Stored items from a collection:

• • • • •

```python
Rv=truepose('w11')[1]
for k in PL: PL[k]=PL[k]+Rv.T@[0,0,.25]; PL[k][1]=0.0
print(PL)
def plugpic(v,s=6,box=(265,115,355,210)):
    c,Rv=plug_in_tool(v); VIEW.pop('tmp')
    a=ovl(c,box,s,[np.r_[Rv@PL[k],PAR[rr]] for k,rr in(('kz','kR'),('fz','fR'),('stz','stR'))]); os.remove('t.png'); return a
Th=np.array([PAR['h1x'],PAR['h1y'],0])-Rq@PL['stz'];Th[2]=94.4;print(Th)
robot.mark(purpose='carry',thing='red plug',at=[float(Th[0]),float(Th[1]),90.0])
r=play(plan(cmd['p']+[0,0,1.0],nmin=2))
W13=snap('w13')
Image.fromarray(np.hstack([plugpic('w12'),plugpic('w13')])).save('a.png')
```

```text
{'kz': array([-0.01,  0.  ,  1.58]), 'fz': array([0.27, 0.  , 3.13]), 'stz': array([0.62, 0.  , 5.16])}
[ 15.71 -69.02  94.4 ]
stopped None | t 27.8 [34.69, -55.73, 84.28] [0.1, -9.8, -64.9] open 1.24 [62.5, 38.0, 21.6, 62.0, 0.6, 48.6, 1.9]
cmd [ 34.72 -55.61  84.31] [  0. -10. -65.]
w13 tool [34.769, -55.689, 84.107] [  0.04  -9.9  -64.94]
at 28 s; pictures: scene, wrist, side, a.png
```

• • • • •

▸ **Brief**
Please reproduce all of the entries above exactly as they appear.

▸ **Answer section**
```python
Rv=truepose('w11')[1]
for k in PL: PL[k]=PL[k]+Rv.T@[0,0,.25]; PL[k][1]=0.0
print(PL)
def plugpic(v,s=6,box=(265,115,355,210)):
    c,Rv=plug_in_tool(v); VIEW.pop('tmp')
    a=ovl(c,box,s,[np.r_[Rv@PL[k],PAR[rr]] for k,rr in(('kz','kR'),('fz','fR'),('stz','stR'))]); os.remove('t.png'); return a
Th=np.array([PAR['h1x'],PAR['h1y'],0])-Rq@PL['stz'];Th[2]=94.4;print(Th)
robot.mark(purpose='carry',thing='red plug',at=[float(Th[0]),float(Th[1]),90.0])
r=play(plan(cmd['p']+[0,0,1.0],nmin=2))
W13=snap('w13')
Image.fromarray(np.hstack([plugpic('w12'),plugpic('w13')])).save('a.png')
```

```text
{'kz': array([-0.01,  0.  ,  1.58]), 'fz': array([0.27, 0.  , 3.13]), 'stz': array([0.62, 0.  , 5.16])}
[ 15.71 -69.02  94.4 ]
stopped None | t 27.8 [34.69, -55.73, 84.28] [0.1, -9.8, -64.9] open 1.24 [62.5, 38.0, 21.6, 62.0, 0.6, 48.6, 1.9]
cmd [ 34.72 -55.61  84.31] [  0. -10. -65.]
w13 tool [34.769, -55.689, 84.107] [  0.04  -9.9  -64.94]
at 28 s; pictures: scene, wrist, side, a.png
```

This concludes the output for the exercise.